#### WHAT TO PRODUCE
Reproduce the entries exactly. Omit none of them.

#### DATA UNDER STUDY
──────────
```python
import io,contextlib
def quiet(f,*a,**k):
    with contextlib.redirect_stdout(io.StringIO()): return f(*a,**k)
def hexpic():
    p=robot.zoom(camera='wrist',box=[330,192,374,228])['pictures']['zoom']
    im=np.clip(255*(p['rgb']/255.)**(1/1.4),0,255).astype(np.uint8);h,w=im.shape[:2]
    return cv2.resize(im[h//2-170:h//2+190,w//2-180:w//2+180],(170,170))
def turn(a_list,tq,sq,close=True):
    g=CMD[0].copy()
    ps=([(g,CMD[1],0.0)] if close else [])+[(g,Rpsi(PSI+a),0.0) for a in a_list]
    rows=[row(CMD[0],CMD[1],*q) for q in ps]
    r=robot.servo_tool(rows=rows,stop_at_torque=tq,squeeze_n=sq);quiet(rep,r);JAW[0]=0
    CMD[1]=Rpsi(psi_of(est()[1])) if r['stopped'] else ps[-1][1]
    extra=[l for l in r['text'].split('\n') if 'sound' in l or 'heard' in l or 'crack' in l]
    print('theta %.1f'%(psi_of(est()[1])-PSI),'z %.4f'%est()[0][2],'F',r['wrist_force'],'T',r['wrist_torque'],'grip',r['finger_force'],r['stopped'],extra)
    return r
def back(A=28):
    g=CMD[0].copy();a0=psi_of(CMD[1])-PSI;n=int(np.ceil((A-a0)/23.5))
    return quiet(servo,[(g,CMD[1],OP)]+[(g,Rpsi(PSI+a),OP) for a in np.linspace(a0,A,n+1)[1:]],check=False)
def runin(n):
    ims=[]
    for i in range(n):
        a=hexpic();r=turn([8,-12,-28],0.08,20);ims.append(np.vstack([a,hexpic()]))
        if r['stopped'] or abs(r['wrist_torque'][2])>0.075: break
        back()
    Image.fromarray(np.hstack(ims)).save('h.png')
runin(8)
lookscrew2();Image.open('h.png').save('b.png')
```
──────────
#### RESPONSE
```python
import io,contextlib
def quiet(f,*a,**k):
    with contextlib.redirect_stdout(io.StringIO()): return f(*a,**k)
def hexpic():
    p=robot.zoom(camera='wrist',box=[330,192,374,228])['pictures']['zoom']
    im=np.clip(255*(p['rgb']/255.)**(1/1.4),0,255).astype(np.uint8);h,w=im.shape[:2]
    return cv2.resize(im[h//2-170:h//2+190,w//2-180:w//2+180],(170,170))
def turn(a_list,tq,sq,close=True):
    g=CMD[0].copy()
    ps=([(g,CMD[1],0.0)] if close else [])+[(g,Rpsi(PSI+a),0.0) for a in a_list]
    rows=[row(CMD[0],CMD[1],*q) for q in ps]
    r=robot.servo_tool(rows=rows,stop_at_torque=tq,squeeze_n=sq);quiet(rep,r);JAW[0]=0
    CMD[1]=Rpsi(psi_of(est()[1])) if r['stopped'] else ps[-1][1]
    extra=[l for l in r['text'].split('\n') if 'sound' in l or 'heard' in l or 'crack' in l]
    print('theta %.1f'%(psi_of(est()[1])-PSI),'z %.4f'%est()[0][2],'F',r['wrist_force'],'T',r['wrist_torque'],'grip',r['finger_force'],r['stopped'],extra)
    return r
def back(A=28):
    g=CMD[0].copy();a0=psi_of(CMD[1])-PSI;n=int(np.ceil((A-a0)/23.5))
    return quiet(servo,[(g,CMD[1],OP)]+[(g,Rpsi(PSI+a),OP) for a in np.linspace(a0,A,n+1)[1:]],check=False)
def runin(n):
    ims=[]
    for i in range(n):
        a=hexpic();r=turn([8,-12,-28],0.08,20);ims.append(np.vstack([a,hexpic()]))
        if r['stopped'] or abs(r['wrist_torque'][2])>0.075: break
        back()
    Image.fromarray(np.hstack(ims)).save('h.png')
runin(8)
lookscrew2();Image.open('h.png').save('b.png')
```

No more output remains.